Le Liahona
Thomas : Emprunter le chemin de la foi
Le Liahona, mars 2026


« Thomas : Emprunter le chemin de la foi », Le Liahona, mars 2026.

Ils ont connu le Sauveur

Thomas : Emprunter le chemin de la foi

L’histoire de Thomas nous montre que le questionnement, la patience et l’acquisition d’un témoignage servent à développer notre foi et notre conviction.

illustration représentant l’apôtre Thomas

Illustration Laura Serra, reproduction interdite

Qu’est-ce qui vous vient à l’esprit lorsque vous entendez le nom de Thomas, le disciple du Sauveur ? Souvent, nous associons son nom au doute.

Mais Thomas est bien plus que cela. Dans l’Évangile de Jean, nous découvrons le parcours de foi de Thomas qui peut être semblable au nôtre : notre foi peut être fortifiée avec le temps si nous croyons et agissons pour la faire grandir.

Il est normal de se poser des questions

Jésus-Christ a appelé Thomas à être l’un de ses douze apôtres et Thomas a suivi le Sauveur tout au long de son ministère qui a duré trois ans. Il aimait le Sauveur avec ferveur. Quand Thomas a craint pour la vie du Seigneur, il a exhorté les autres apôtres : « Allons-y aussi, afin de mourir avec lui » (Jean 11:16).

En dépit de son dévouement, il posait des questions. Avant Gethsémané, Jésus a enseigné à ses disciples qu’il allait s’en aller. Thomas a demandé : « Seigneur, nous ne savons pas où tu vas ; comment pouvons-nous en savoir le chemin ? »

Jésus a répondu : « Je suis le chemin, la vérité et la vie. Nul ne vient au Père que par moi » (Jean 14:5-6).

Comme Thomas, nous ne comprenons peut-être pas tous les enseignements de Dieu ou tous les aspects du plan du salut. Mais poser des questions justes peut révéler la vérité du Seigneur. Cela est nécessaire pour faire grandir notre foi.

Russell M. Nelson a enseigné :

« Si vous avez des questions, et j’espère que c’est le cas, cherchez des réponses avec le désir fervent de croire. […]

« Vos questions sincères, posées avec foi, mèneront toujours à une plus grande foi et à davantage de connaissance. »

La foi contre la crainte

Quand les apôtres ont appris que Jésus était ressuscité des morts, « ils tinrent ces discours pour des rêveries et ils [n’y] crurent pas » (Luc 24:11). La période de doute de Thomas a peut-être duré plus longtemps que celle des autres parce qu’il n’était pas présent lorsque le Seigneur ressuscité leur est apparu pour la première fois (voir Jean 20:24).
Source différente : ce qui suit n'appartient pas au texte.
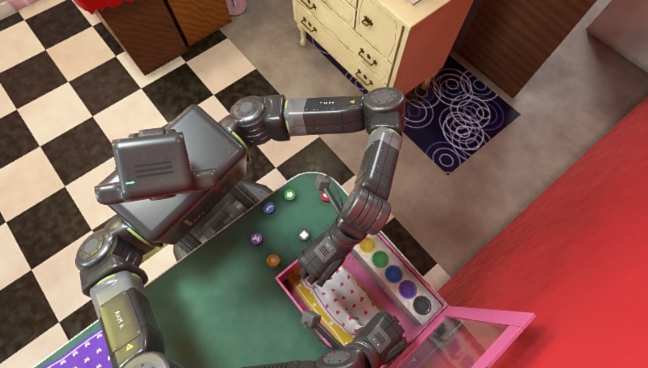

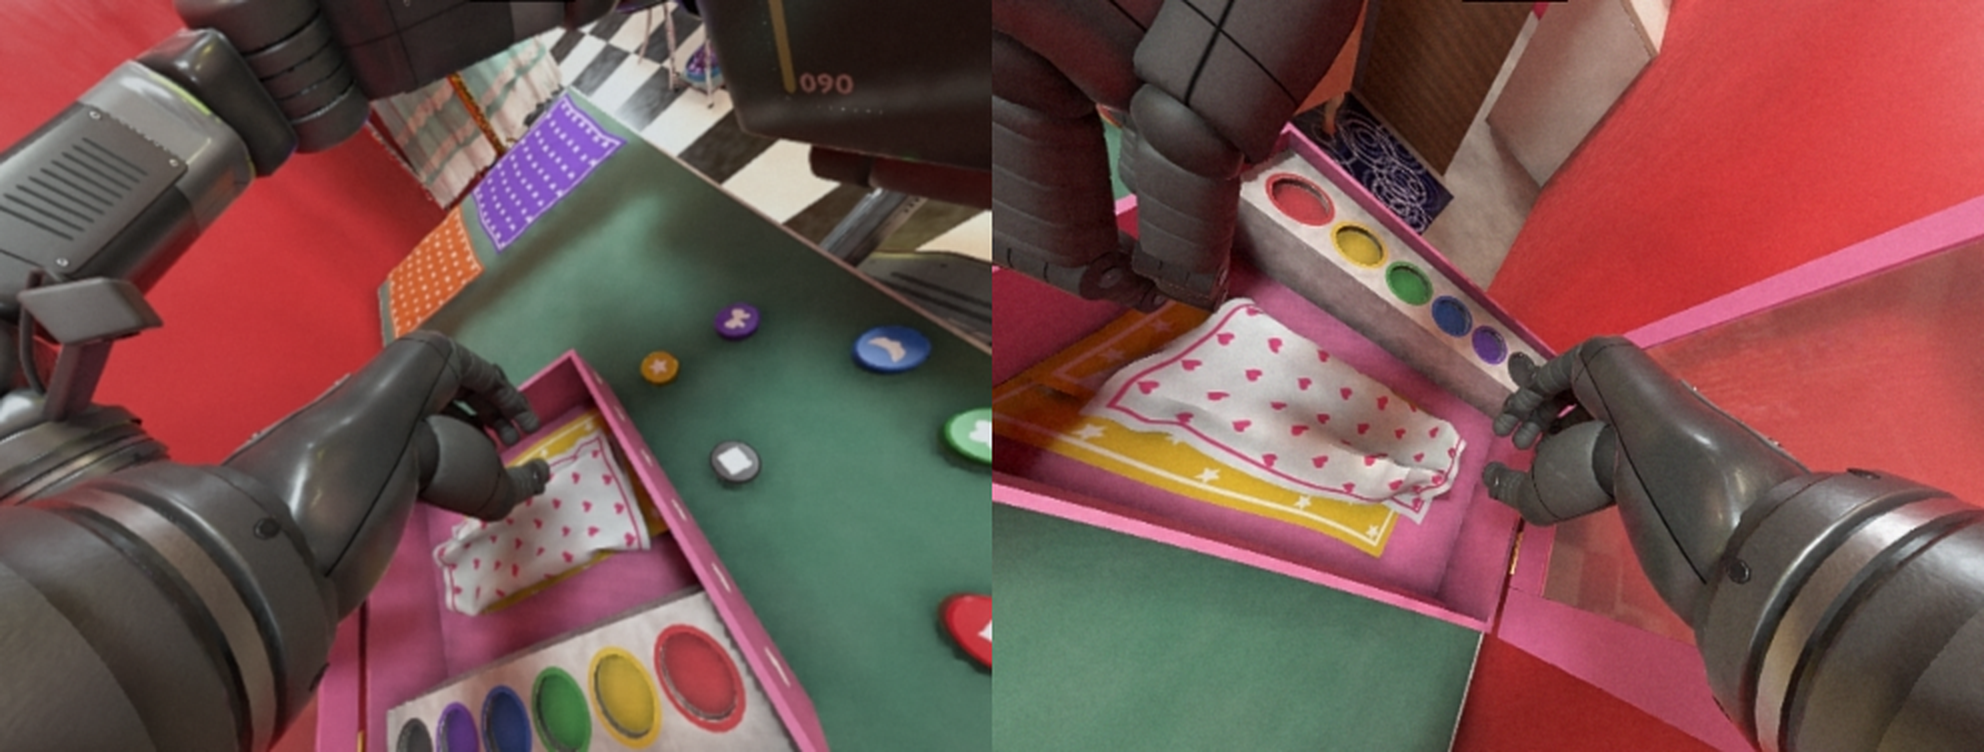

Quand ils ont dit à Thomas qu’ils avaient vu le Sauveur, il a répondu : « Si je ne vois pas dans ses mains la marque des clous, si je ne mets pas mon doigt dans la marque des clous et si je ne mets pas ma main dans son côté, je ne croirai pas » (Jean 20:25).

Au bout de huit jours, le Seigneur est apparu de nouveau et a invité Thomas à toucher ses blessures. En réponse, Thomas s’est exclamé : « Mon Seigneur et mon Dieu ! » (Jean 20:28). Le Sauveur a alors enseigné une vérité importante : « Heureux ceux qui n’ont pas vu et qui ont cru ! » (Jean 20:29).

Les réponses viennent. David A. Bednar, du Collège des douze apôtres, a dit : « Notre Père céleste entend chaque prière sincère et y répond, mais les réponses que nous recevons ne sont pas forcément ce que nous attendons ni ne nous parviennent quand nous le voulons ni de la manière que nous espérons. »

Une conviction qui dure

Lorsque nous recevons des réponses par la persévérance, la prière et la révélation, nous pouvons aussi acquérir une conviction, un témoignage. Si nous continuons de nourrir notre foi, ce témoignage nous accompagnera toute notre vie. Comme le président Nelson l’a enseigné : « Si vous honorez patiemment le calendrier du Seigneur, vous obtiendrez la connaissance et la compréhension que vous recherchez. Toutes les bénédictions que le Seigneur a en réserve pour vous (et même des miracles) arriveront. C’est ce que la révélation personnelle vous offrira. »

L’expérience de Thomas nous montre que la foi n’est pas une destination mais un processus. Dieu honore ce processus et nous bénit si nous restons disposés à recevoir ses conseils et recherchons le témoignage qui apaise notre cœur (voir Doctrine et Alliances 88:63).